Да и мои два новых спутника долго беседовали, каждый за своим занятием, об удивительном случае нахождения пасюка среди песков, да еще такого смирного.

Константин Егорович сделал предположение, что я, вероятно, сильно удручена была неподходящим местожительством, оттого во мне и притупилась природная дикость. Зачем судьба не даровала вам, люди, проницательности? Впрочем, оно, быть может, и к лучшему…

Наконец, мои хозяева покончили со своими делами: Николай Сергеевич выпотрошил еще штук шесть птичек и приготовил удивительные подобия их трупов из снятых с них шкурок, а седой упаковал в ящики всех выбранных им из банок насекомых.

— Джума! Собирайся, и — в путь! — крикнул Николай Сергеевич, отцепляя меня от столба.

Он это сделал как-то неловко и ошейник подпер мое горло. Я метнулась.

— Ну, ну, дикарь! Опомнился. Теперь, брат, шалишь. Иди на новую квартиру.

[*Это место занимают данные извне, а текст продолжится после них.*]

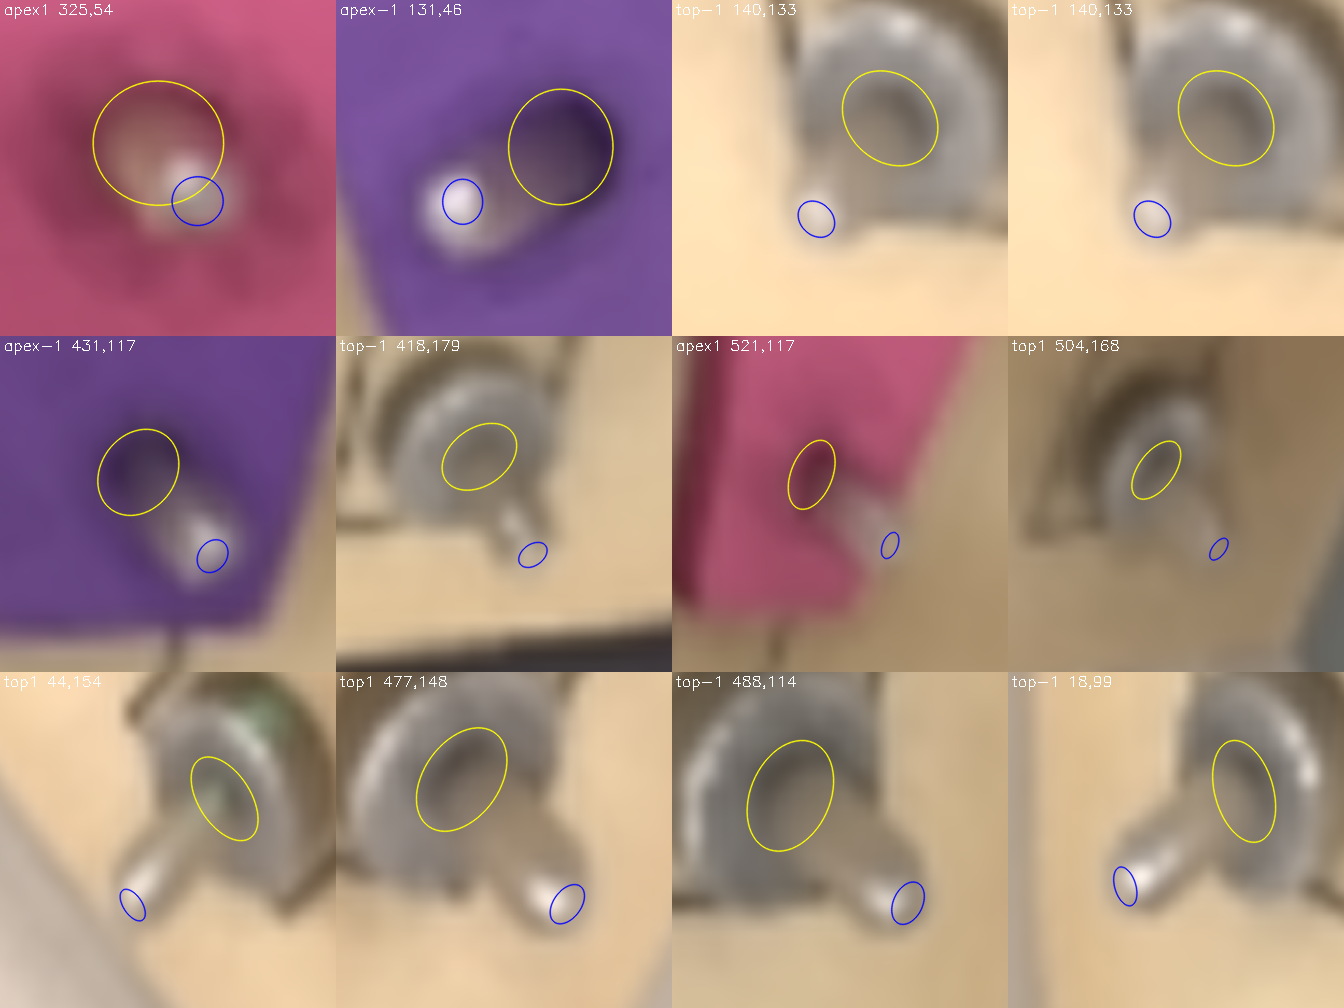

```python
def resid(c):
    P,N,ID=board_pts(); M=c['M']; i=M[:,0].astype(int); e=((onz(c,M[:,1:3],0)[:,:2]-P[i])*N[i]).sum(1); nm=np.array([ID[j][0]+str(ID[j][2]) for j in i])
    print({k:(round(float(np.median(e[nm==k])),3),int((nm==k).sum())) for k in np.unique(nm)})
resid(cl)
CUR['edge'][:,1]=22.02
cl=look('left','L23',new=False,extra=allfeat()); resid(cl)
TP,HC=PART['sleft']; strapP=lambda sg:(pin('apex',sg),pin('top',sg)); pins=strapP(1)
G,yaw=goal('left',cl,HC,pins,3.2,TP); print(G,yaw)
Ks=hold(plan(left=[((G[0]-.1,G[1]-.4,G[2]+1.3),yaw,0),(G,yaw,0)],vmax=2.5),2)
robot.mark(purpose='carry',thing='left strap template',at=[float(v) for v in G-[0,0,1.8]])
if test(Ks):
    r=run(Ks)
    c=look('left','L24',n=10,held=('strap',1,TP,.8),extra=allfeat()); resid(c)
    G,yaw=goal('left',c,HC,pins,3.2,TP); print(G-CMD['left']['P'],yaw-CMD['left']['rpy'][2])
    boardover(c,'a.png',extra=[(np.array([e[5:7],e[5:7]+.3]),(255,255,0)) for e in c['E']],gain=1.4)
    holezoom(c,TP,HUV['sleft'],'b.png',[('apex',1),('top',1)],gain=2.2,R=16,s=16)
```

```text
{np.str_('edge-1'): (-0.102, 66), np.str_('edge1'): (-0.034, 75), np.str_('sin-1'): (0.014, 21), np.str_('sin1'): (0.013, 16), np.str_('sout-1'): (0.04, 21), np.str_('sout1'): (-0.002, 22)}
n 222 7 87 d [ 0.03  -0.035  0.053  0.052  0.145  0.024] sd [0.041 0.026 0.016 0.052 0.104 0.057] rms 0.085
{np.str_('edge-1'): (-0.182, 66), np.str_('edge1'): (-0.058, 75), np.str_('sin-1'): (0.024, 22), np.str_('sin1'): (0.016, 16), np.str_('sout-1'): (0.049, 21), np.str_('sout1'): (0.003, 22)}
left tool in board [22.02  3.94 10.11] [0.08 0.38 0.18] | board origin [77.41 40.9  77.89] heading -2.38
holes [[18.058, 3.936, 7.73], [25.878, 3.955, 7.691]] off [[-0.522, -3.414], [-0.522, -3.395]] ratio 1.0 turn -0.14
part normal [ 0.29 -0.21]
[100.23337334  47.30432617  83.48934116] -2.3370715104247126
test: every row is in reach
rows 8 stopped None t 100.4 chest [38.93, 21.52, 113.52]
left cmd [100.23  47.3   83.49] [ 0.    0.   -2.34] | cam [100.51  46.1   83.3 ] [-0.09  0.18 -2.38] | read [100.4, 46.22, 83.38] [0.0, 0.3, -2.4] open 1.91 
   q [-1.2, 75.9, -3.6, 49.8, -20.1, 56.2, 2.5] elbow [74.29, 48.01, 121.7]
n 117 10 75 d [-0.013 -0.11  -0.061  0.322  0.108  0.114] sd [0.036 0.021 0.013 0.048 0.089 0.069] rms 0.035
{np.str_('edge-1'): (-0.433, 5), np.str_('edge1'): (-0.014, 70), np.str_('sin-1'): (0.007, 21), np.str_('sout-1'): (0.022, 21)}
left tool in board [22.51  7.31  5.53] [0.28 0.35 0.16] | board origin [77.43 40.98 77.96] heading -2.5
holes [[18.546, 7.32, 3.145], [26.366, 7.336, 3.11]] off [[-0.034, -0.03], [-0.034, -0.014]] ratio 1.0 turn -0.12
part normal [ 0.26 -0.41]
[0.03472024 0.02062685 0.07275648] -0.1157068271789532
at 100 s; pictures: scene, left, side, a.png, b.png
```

И я, действительно, пошла на новую квартиру, как упрямая собачонка, так как никак не могла приноровиться к походу на цепи. Это объяснялось хозяевами моим нежеланием идти.

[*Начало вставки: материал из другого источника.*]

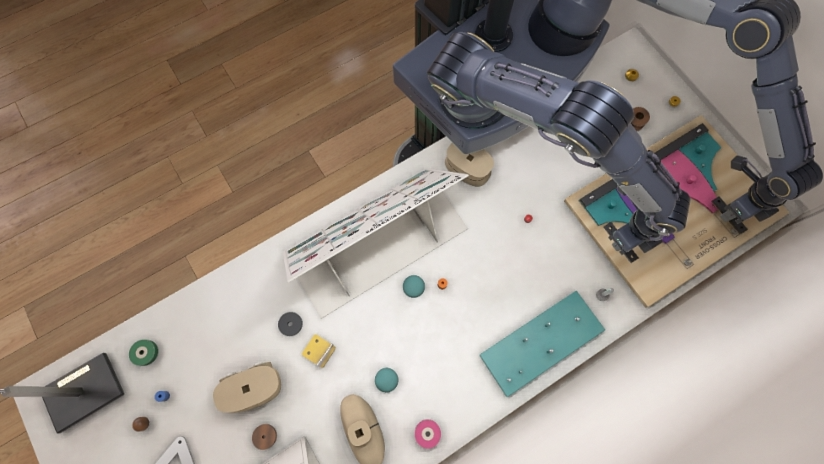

Меня упрятали в какую-то огромную стеклянную банку, которую сверху прикрыли деревянной крышкой того ящика, в котором она стояла, только крышку захлопнули не плотно, а оставили щель, вероятно, чтобы я не задохнулась. На этот раз это была тюрьма и тюрьма ужасная, так как она имела гладкое стеклянное дно, гладкие округлые стены и узенькую щель наверху, в которую я видела только кусочек голубого неба. Это даже не могло быть местом для уединенного обсуждения протекших событий, так как всякая рассудительность и обдумывание мне были доступны только при условии покоя и уютности. Итак, мои хозяева, которые вовсе не имели вида мучителей и, судя по их разговорам, даже не собирались огорчать меня, заставили бедного Хрупа-Узбоя провести несколько часов в ужасном состоянии. Ошейник с непривычки сильно раздражал меня, и я делала тщетные попытки освободиться от него; банка, помещавшаяся вместе со своим ящиком на спине одного из ишаков, стояла неровно; ее покатое дно мешало мне даже удобно сидеть, и я всю дорогу сползала в какой-то стеклянный угол между дном и гладкой стеной. К довершению неудобства самое дно было какой-то горкой. Никогда ни одна крыса не путешествовала с таким полным неудобством, как я, и — уверяю вас — это был, наверное, единственный случай подобного переселения крыс с Узбоя в культурные места. Остальные крысы, если таковые здесь существовали, наверное, были гораздо счастливее меня.